Un diplôme universitaire rentable

Le mois dernier, sous les plumes de Claude Montmarquette, François Vaillancourt et Brigitte Milord, le CIRANO a publié une étude portant sur le rendement, privé et social, des études universitaires au Québec. Je remercie Francis Vailles, qui a m’a fait connaître cette étude.

Le mot rendement n’est pas anodin. On tient ici compte du coût des études et des augmentations de salaire qu’ils procurent durant la vie active : un taux de rendement est obtenu, qu’on peut comparer à, disons, ce que rapporte un placement à la Caisse de dépôt.

La recherche distingue le cas des hommes de celui des femmes ; cherche à préciser ce que les études rapportent non seulement à l’individu, mais aussi à la société ; distingue les cas du baccalauréat, de la maîtrise et du doctorat. Elle se penche aussi sur les valeurs des différents baccalauréats. Lesquels offrent le meilleur rendement aux individus ?

Sans surprise, en haut de liste, à 30,2 % pour les hommes et à 36,1 % pour les femmes, on trouve les disciplines médicales (médecine, dentisterie, optométrie, médecine vétérinaire) ; puis, les sciences de la santé (hommes : 23,4 % ; femmes : 29,4 %). Suivent les mathématiques et l’informatique (respectivement 17,7 % et 21,1 %), puis l’administration (17,1 et 20 %). L’éducation clôt la liste (7,8 % pour les hommes et 14,4 % pour les femmes), juste avant les sciences humaines et les arts (respectivement 0,6 % et 6,4 %).

Limites et angles morts

De tels travaux ont sans doute leur place et leur utilité. Mais ils ont aussi des limites et des angles morts qu’il serait bon d’avoir en tête.

En gros, on a ici une vision de l’éducation qui la conçoit comme du capital humain. Un économiste de l’École de Chicago, Gary Becker, a été un des grands architectes de cette approche. Il écrivait (ma traduction) : « Pour la plupart d’entre vous, du capital signifie un compte en banque, cent actions d’IBM, des chaînes de montage ou des usines […]. Tout cela est bien du capital dans la mesure où tout cela génère des revenus et d’autres résultats utiles sur de longues durées. Mais je vais ici vous parler d’un autre genre de capital. L’instruction, une formation en informatique […], les conférences sur la valeur de la ponctualité ou de l’honnêteté sont aussi du capital en ce sens qu’ils améliorent la santé, augmentent les revenus ou ajoutent à la capacité d’une personne à apprécier la littérature durant une substantielle part de sa vie. En conséquence, il est tout à fait conforme à l’essence du mot capital tel qu’il est habituellement défini de dire que les dépenses en éducation, en formation, en soins médicaux et ainsi de suite sont des investissements en capital. Cependant, ceux-ci produisent un capital non pas physique ou financier, mais humain. »
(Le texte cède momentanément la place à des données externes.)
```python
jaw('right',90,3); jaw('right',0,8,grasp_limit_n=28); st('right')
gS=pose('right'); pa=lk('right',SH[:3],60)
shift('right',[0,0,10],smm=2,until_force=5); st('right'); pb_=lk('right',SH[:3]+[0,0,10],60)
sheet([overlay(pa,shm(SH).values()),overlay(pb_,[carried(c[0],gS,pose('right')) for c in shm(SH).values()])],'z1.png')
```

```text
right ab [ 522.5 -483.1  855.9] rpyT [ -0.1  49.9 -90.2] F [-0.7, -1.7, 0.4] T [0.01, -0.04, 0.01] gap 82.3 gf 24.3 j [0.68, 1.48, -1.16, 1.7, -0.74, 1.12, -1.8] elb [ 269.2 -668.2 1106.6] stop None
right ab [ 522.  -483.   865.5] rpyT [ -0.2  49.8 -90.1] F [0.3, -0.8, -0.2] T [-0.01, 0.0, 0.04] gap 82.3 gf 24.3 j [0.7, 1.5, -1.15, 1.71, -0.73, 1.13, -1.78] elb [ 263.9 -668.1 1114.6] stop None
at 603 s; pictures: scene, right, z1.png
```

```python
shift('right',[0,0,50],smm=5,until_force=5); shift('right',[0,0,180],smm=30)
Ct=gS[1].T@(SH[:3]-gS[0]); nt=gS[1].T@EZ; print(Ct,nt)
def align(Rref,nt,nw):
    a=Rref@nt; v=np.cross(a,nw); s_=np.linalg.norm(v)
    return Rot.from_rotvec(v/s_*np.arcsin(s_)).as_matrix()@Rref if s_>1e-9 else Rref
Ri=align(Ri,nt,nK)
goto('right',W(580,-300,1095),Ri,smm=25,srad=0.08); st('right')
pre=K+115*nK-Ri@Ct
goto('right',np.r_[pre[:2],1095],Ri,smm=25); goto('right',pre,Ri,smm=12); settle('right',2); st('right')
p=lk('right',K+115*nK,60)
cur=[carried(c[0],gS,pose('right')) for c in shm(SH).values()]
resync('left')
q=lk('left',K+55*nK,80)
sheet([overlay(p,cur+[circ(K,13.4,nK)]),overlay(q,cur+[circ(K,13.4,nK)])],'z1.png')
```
Je n’entrerai pas dans toutes les objections qu’on a faites à cette conception de l’éducation, y compris chez les économistes. Disons seulement qu’on a rappelé cette évidence que le fait que quelque chose soit rentable (ou non) ne signifie pas nécessairement qu’elle ait en soi (ou non) de la valeur ; que l’on semble ici dangereusement minorer la valeur intrinsèque plutôt qu’instrumentale de l’éducation ; qu’il se pourrait que ce que le marché valorise soit parfois bien plus des attitudes dont témoigne le diplôme que le savoir présumé acquis (c’est en gros ce que dit la théorie du signal, pour ne rien vous cacher…). Sans oublier qu’on a aussi, avec de bons arguments, affirmé qu’on occulte ici le coût assumé collectivement de l’éducation et qu’on voudra sans doute la soumettre à une logique de marché, soit en la privatisant, soit en ayant recours à ces bons d’éducation, imaginés par un autre économiste intellectuellement proche de Becker, Milton Friedman.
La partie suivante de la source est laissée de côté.